Production: Scene 1 - The Alarm
When Nicole and I first started thinking about how to open Audrey's home sequence, the question we kept coming back to was how to establish her character visually before she says a single word. The voiceover handles some of that work, but we wanted the images themselves to be doing something independently, and the alarm shot ended up being the answer.

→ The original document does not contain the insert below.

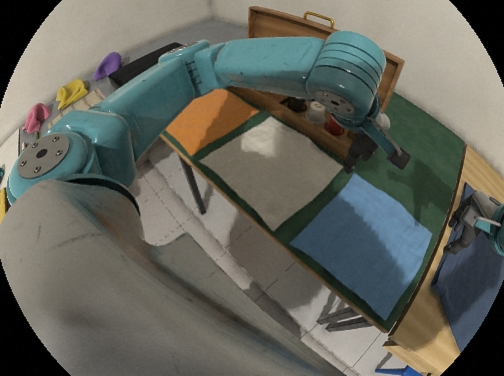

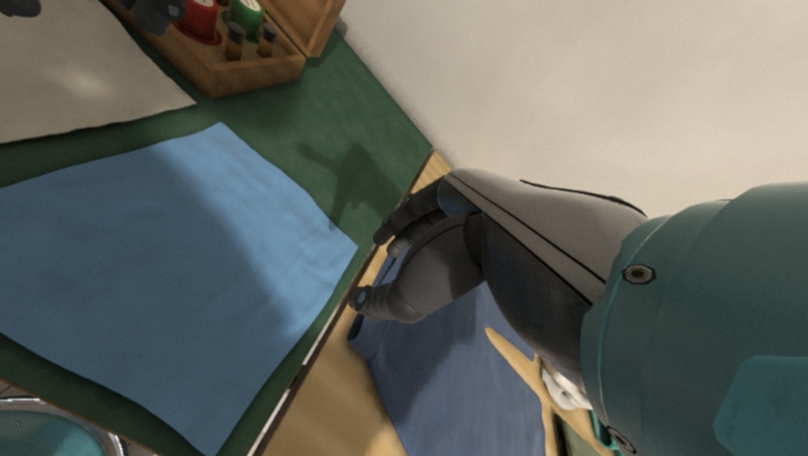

The detail we settled on is that Audrey sets a 4:00 PM alarm for her after-school nap. On the surface that's an ordinary thing, but what it communicates is specific; she doesn't just fall asleep and hope for the best, she built rest into her schedule the same way she builds everything else. She recharges, but only within a structure she created for herself. When the alarm goes off and she's immediately awake and moving, it tells you everything about her without dialogue. That was the goal of the entire home sequence from the beginning, to let her actions do the characterization work so the voiceover doesn't have to explain everything.
Filming the Shot
Getting this shot to actually look clean on camera was harder than I expected. The original plan was to physically zoom in on the phone with the camera to bring the notification into focus cinematically. When we tried it the footage came out noticeably shaky because without a tripod the zoom introduced instability that made it look like a mistake rather than a deliberate choice. We watched it back immediately and it was clear it wasn't going to work. The shakiness pulled attention away from the screen itself, which is the only thing that matters in that shot.
Although we figured it out in the end, and it proved to be a learning experience, it was still scary. It reminded us that although we planned it out great, we still don't know exactly what we're doing, which means our timing may be very different than what we have planned.